While there were overall improvement in CDI for the credit card, personal loans and home loans segments, Experian does not expect it to continue into the next quarters as more and more consumers feel the pinch of the current financial environment, especially the significantly higher interest rates,” adds van Jaarsveldt.

What was most interesting of the period under review is that affluent consumers under more financial strain than most, relatively speaking, than their less affluent counterparts. Luxury Living, showed a significant year-on-year deterioration in CDI, whilst year-on-year improvements were observed for Groups 2, 3, and 4 - see table.

Interestingly, Laboured Living, and Yearning Youth, showed significant deterioration in CDI after the improving trend that followed in the two years after the initial Covid hard lockdown conditions. This is, for the most part, related to the meaningful increase in new business volumes that was seen for retail over the 2021 Festive season, with consumers in these segments feeling the immediate effect of higher food and transport prices as the consumer inflation rate continues along its increasing trajectory.

For the credit industry, South Africa’s increasing unemployment rate is particularly concerning – not only from a credit qualification perspective but also from a continued affordability perspective when looking at existing credit consumers.

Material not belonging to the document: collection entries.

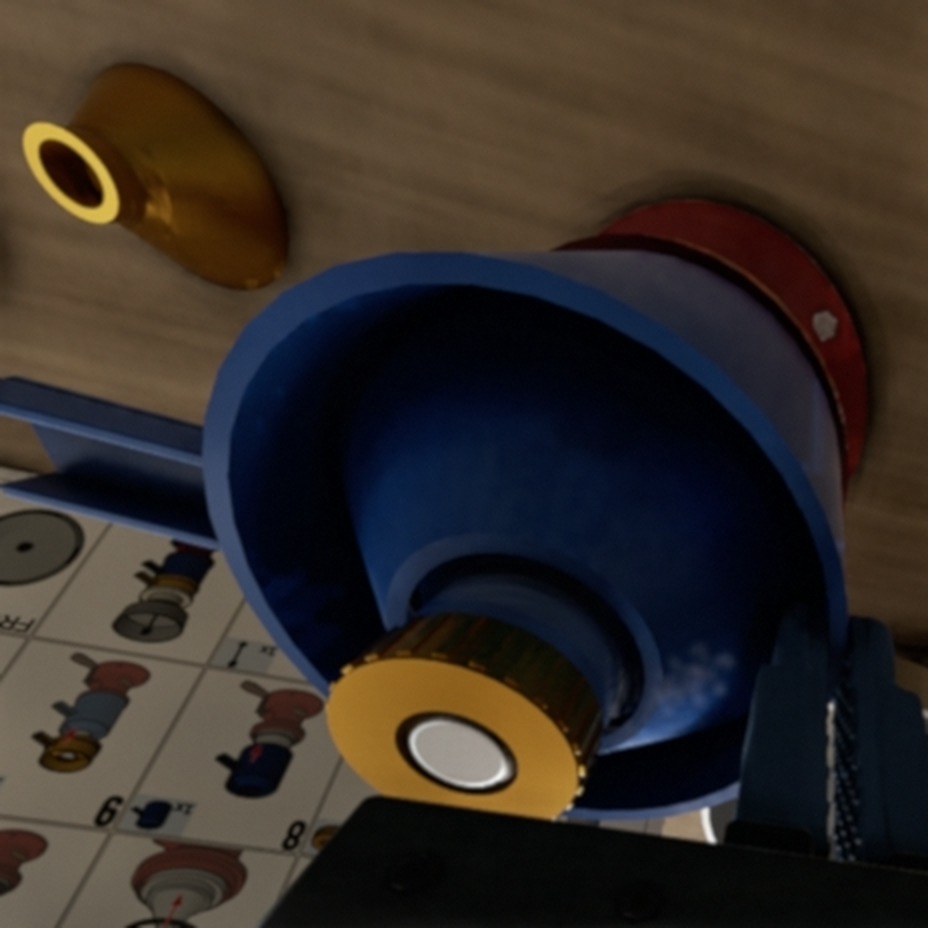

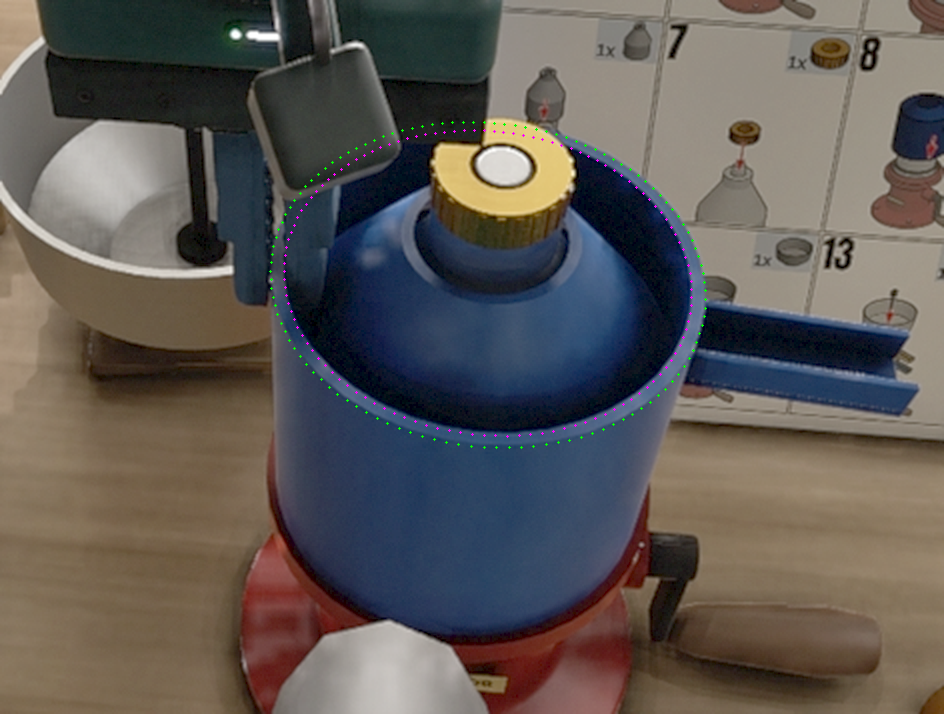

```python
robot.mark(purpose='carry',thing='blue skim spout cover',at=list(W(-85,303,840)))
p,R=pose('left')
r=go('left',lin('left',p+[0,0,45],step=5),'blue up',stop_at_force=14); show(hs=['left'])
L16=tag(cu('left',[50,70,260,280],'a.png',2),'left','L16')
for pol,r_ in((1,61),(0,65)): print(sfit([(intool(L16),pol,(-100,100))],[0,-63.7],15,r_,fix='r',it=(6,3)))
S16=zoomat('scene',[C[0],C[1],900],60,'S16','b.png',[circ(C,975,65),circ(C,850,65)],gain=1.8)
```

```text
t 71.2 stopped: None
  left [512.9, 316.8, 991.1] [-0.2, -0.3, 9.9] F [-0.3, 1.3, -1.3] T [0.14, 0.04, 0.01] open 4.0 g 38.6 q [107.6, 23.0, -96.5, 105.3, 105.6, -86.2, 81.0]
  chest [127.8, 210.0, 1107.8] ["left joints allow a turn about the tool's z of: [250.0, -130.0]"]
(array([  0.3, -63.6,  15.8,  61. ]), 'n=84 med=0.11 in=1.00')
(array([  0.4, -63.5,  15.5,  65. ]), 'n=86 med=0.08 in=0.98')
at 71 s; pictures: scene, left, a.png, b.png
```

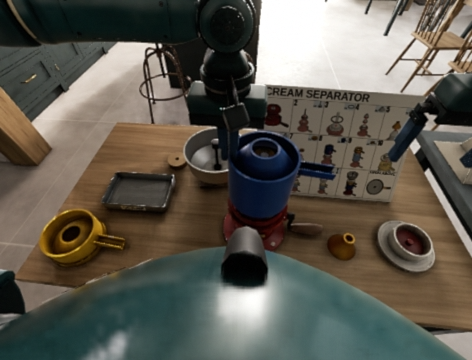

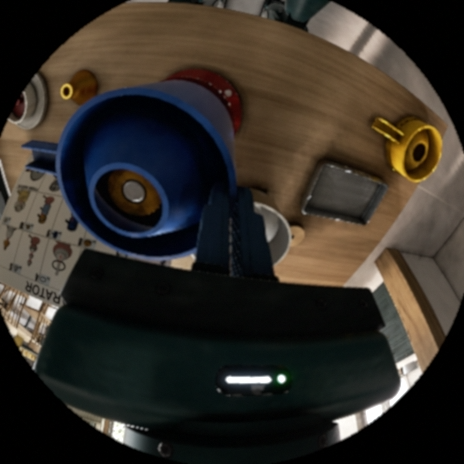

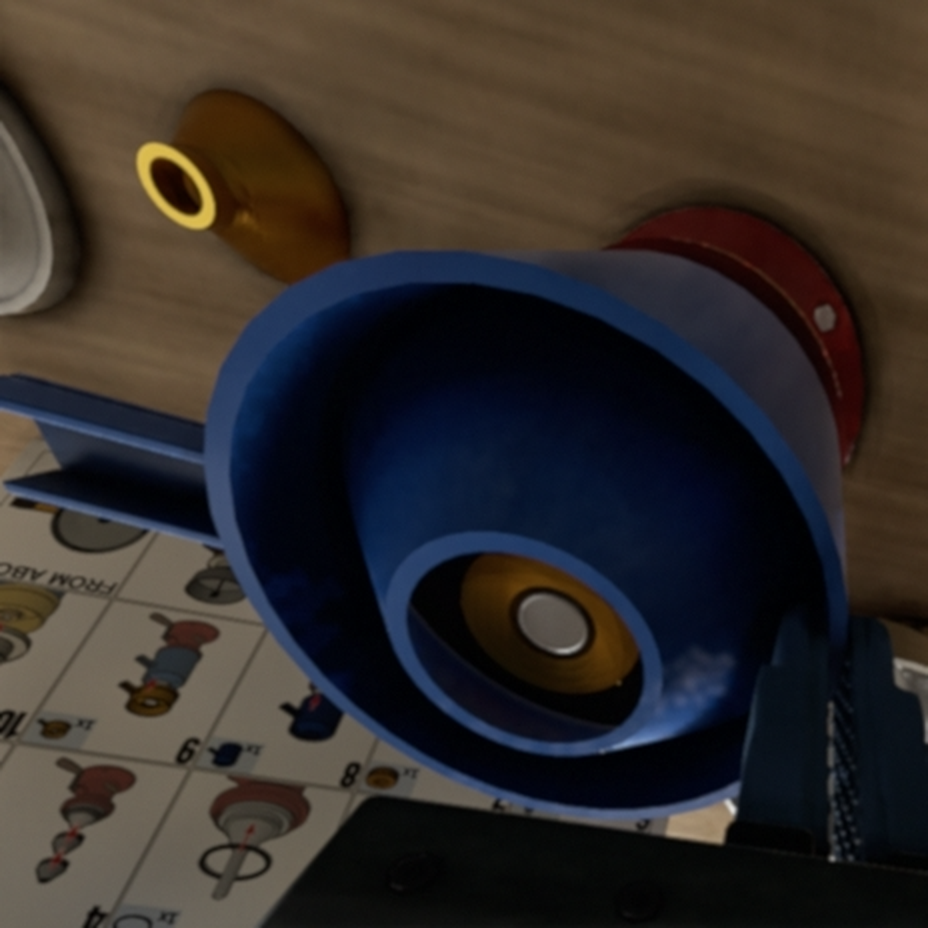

“The South African market demand for credit since Covid has not only recovered to pre-Covid conditions but has actually been exceeding it since 2021 Q4. This aligns with what we have seen from a macroeconomic perspective, where consumers are under increasing pressure just to make ends meet. However, as lenders continue to enforce more conservative lending criteria, supply of credit remains well below pre-Covid levels, especially in the unsecured lending market, which is a trend that has continued even after the pandemic,” says Jaarsveldt.

In this tough economic climate, Experian advises consumers to manage their budgets carefully and use credit responsibly.